I used to be a big time list maker, note taker, write on a calendar and planner kind of guy. About a year ago, I completely went digital with all my lists and to do’s and everything else. Before that I read David Allen’s GTD book, and I decided to try it with paper and folders. The system worked, but so many of my projects didn’t work that way. I was using Basecamp to work on my biggest current project, and I had found Backpack to be so useful in managing just about everything else. Well I love 37 signals aforementioned products and use them more than any other applications except Google. I don’t plan on stopping my use of them, but actually probably increasing it. What I did realize a few months back was notebooks and small pocket notepads are still the best way for me to capture a quick list, idea or thought. It is still the best way for me to draw out a mindmap or brainstorm a project to determine next actions. I was inspired yet again by a very digital guy, who still says the pen and pad trump typing in a web based application. If it takes me 5 minutes to locate my laptop, open it, wait a second to refresh my wireless connection, open up backpack, find the appropriate page and then type out my thought, it will always lose to grabbing my moleskin notepad out of my back pocket or my notebook and getting the thought out of my head. Earl Nightingale was famous for saying that ideas are like wet slippery fish. I have found that to be true. The only substitute for the Moleskin back pocket notepad for me, has been using the digital recorder on my cell phone. The only problem I encountered was that when I did a weekly review, which was about as often as I would check my little digital notes to self, I would have to replay the message and type it out into backpack. I didn’t like the extra step. It wasn’t my typing skills either. I type over 45 WPM, which isn’t ground breaking but it’s not slow either.
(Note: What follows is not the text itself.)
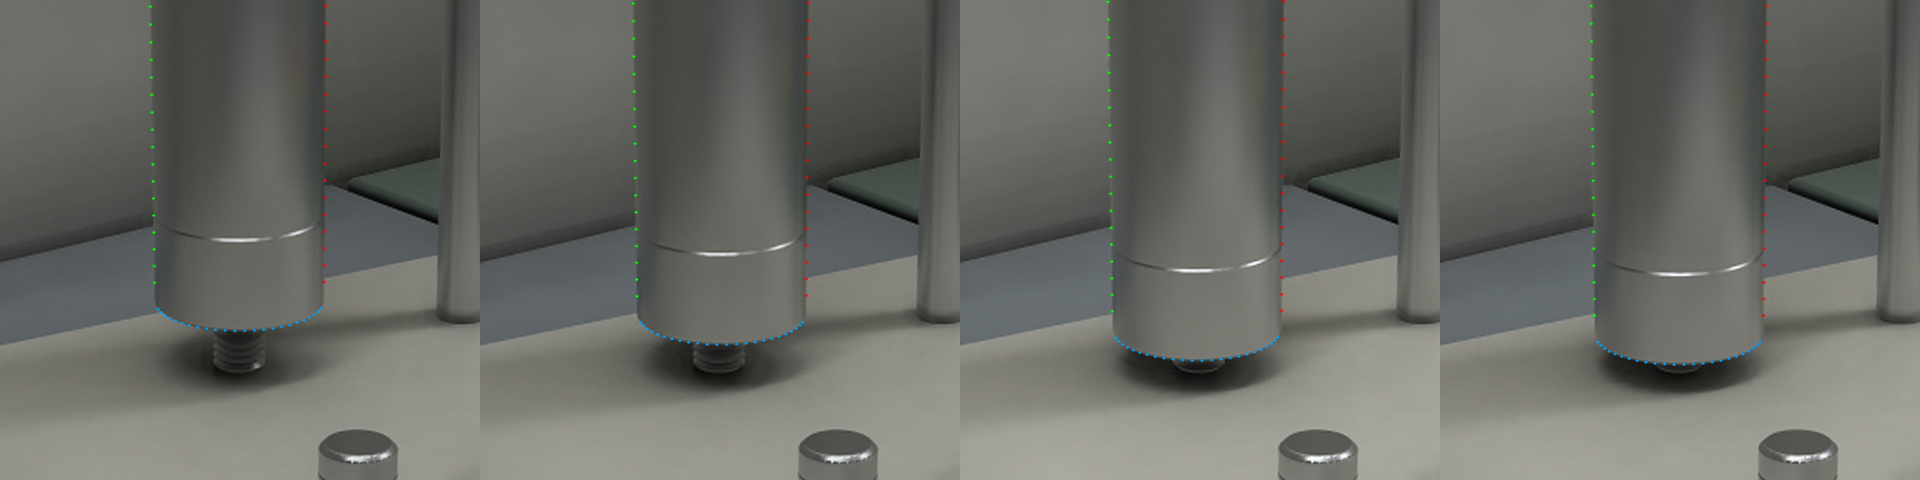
I have decided to use Backpack more for reference, personal projects, sharing pages with customers (works great to develop a word press site- although I’m experimenting with Basecamp for that right now) and someday maybe categories. I use my large moleskin notebook to record video ideas, blog architecture, mindmaps of my marketing plan and many other things. I use my small notepad to list my next actions for the day and to make quick notes throughout the day. I take both of these and review them as collection buckets during my weekly review session (for GTD’ers). I am trying to use Tim Ferris note taking system linked above, but I haven’t mastered the techniques or organization just yet. I use a new page for each day in my small notebook.
GTD suggests that you limit your amount of collection buckets. This is hard to do in a digital world but right now I’m trying to work within these parameters.
- Gmail- Incoming messages, outgoing messages, waiting for, read/reviews, and next actions
- Google Reader- I read my feeds with this tool and use share and star as my filtering mechanism
- Delicious- it helps to have some broad tags like toreview, toread, toblog more on this in a future post
- Backpack- helps me stay on top of personal projects, customer projects and someday maybes
- Physical inbox- I still get mail, papers, business cards and other non-digital items that must be reviewed
- Large Moleskin- project notes, ideas, creative development, mind maps
- Small Moleskin- daily notes, reference, passwords to be indexed, phone numbers to be indexed
- Whiteboard- I have one behind my desk to record ideas when I’m working at my computer
A case could be made for Stumble Upon, if you really want the community to work as it should. I’m not there yet.
Also I like to review my reference folders using a File Map. If any name on the list prompts me with an open loop, I’ll take it through the GTD process.
Hope this helps. Maybe it’s not for you, but maybe it is for you.